Social Networking: The Past

Editor’s note: This is the first of a three-part guest post by venture capitalist Mark Suster of GRP Partners on “Social Networking: The Past, Present, And Future.” Be sure to also read Part II and Part III.

This series is an adaptaion of a recent talk he gave at the Caltech / MIT Enterprise Forum on “the future of social networking.” You can watch the video here , or you can scroll quickly through the Powerpoint slides embedded at the bottom of the post or here on DocStoc. Follow him on Twitter @msuster.

Social Networking 25 Years Ago: CompuServ, Prodigy & The Well

Listening to young people talk about social networking as a new phenomenon is a bit like hearing people talk about a remake of a famous song from my youth as though it was the original version.  If you think “Don’t Stop Believing” was first recorded on the show Glee I’m talking to you.  And so it goes with social networking.

Yes, I was doing it when I was a teenager and yes, it was online, too.  We were on services called CompuServe and Prodigy.  Other people were in the online community called “The Well” (founded in 1985).  We connected for the same reasons you do today.  We were looking for what I call the “6 C’s of Social Networking” – Communications, connectedness, common experiences, content, commerce & cool experiences (fun!).  There were chat rooms, discussion groups, dating, classified ads—you name it.

In in the early 90’s I was in my early 20’s and I programmed on mainframe computers using COBOL, CICS and DB2.  We had email, instant messaging, group calendars, discussion boards, etc. It isn’t new stuff.  It just works better now and there are more people doin’ it.

The Bridge Between Online Services & The Internet: AOL

And then came AOL.  It preceded the WWW.  It was an online community like CompuServe and eventually started offering people dial-up access to the Internet for a monthly fee.  It became the onramp for newbies.  The funny thing about AOL is that while you dialed up to the Internet, the goal of AOL was to keep you locked into their proprietary content and thus earned the classification of “walled garden” because they kept you inside AOL.  They had a proprietary browser, their own search engine, their own content, chat rooms, email system, etc.

As I like to say, my Mom would call me proudly and say, “Honey, I’m on the Internet!”  And I’d say sardonically, “no, Mom, you’re not on the Internet.  You’re on AOL!”  I don’t think she really understood the difference.  AOL was controlled by one company and the Internet was distributed.  AOL controlled the services, taxed companies to access users and decided what was good or bad.  AOL was closed, the Internet was open.

But AOL brought online services, email, chat and discussion boards to the masses and thus educated a generation that paved the way for others.  They blanketed the country in CDs stuffed inside of food packages and service as coasters on airplanes.  At it’s peak AOL had about 20 million US subscribers.  That might not sound like a lot in a Facebook world but remember that these people were paying an average of about $20 / month to AOL for access alone (i.e. $5 billion in annual subscription revenues leaving out advertising or eCommerce).

Brands didn’t advertise their web pages they advertised “AOL Keywords.”  You couldn’t pick up a magazine in the 96-99 timeframe without seeing AOL Keywords advertised everywhere.  If you were a newly minted, venture-backed consumer Internet company you had to have a deal with AOL to reach your customers.  They controlled distribution to the masses.

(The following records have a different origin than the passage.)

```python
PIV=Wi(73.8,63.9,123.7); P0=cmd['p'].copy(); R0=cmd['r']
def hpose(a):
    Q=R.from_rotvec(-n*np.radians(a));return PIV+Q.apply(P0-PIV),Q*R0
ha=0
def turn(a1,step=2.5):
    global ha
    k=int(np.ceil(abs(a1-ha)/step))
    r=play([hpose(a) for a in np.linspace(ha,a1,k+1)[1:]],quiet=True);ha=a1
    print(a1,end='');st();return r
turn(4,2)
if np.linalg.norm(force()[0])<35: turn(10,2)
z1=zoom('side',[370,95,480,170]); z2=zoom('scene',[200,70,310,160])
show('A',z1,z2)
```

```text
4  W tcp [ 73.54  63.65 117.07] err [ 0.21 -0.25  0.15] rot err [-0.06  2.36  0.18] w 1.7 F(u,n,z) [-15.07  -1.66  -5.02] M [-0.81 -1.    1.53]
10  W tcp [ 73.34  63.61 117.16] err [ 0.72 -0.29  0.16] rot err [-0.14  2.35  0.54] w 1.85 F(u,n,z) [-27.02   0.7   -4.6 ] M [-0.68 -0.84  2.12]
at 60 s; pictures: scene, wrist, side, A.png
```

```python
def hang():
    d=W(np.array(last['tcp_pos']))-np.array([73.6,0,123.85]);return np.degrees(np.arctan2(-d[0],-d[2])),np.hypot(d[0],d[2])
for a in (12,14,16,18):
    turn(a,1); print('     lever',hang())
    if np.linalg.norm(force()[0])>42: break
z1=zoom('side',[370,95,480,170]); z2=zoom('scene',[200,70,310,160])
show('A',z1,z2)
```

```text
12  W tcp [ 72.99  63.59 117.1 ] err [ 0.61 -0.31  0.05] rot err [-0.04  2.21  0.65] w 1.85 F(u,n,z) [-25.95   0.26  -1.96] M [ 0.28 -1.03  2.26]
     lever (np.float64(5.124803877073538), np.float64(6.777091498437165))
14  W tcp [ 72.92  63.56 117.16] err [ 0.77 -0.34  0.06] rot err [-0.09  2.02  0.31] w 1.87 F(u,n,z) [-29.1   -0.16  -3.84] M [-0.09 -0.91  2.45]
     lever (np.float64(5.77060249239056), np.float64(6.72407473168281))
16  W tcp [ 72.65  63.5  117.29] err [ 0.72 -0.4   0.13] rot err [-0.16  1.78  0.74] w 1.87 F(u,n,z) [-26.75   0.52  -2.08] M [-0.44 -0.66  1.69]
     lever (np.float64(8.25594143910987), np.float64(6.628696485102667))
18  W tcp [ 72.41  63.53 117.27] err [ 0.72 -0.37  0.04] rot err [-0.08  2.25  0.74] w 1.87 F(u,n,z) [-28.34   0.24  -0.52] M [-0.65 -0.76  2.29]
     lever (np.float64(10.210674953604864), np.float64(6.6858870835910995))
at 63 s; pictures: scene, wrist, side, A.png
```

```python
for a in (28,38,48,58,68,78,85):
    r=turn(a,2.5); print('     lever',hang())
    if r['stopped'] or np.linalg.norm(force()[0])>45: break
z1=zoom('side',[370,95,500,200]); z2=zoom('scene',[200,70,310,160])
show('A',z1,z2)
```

When Time Warner & AOL merged it was widely feared that this would be a monopoly that would control the Internet.  Ha.

As I write these words I’m aware that I could practically change the words AOL and Facebook for much of this section and with a few factual tweaks it might not be noticeable to the reader who I was talking about.  More on that later.

Social Networking in Web 1.0: GeoCities, Tripod & Yahoo! Groups

By the mid-nineties we had the World Wide Web, which gave us a standard way to publish web pages using HTML.  Smart people understood that people still wanted to accomplish on the world wide web all of things that we did in the pre-Internet world.  Companies like GeoCities & Tripod built tools that let you publish web pages that could be discoverable by others.

Yahoo! rose to prominence by offering a free, ad-supported alternative to all of the crap your mom got on AOL for $20 / month.  After a few acquisitions they offered many of the services you think about as foundations to social networks today.  They had mail, IM, groups, answers, etc.  Groups in particular became the standard for clubs across the company to communicate to their churches, mothers’ clubs & schools.  Yahoo! then bought GeoCities for $3.6 billion.  They looked unstoppable.  Ha.

Yes, social networks of 2010 have much better usability, have better developed 3rd-party platforms and many more people are connected.  But let’s be honest – they’re mostly the same old shit, reinvented, with more people online and trained.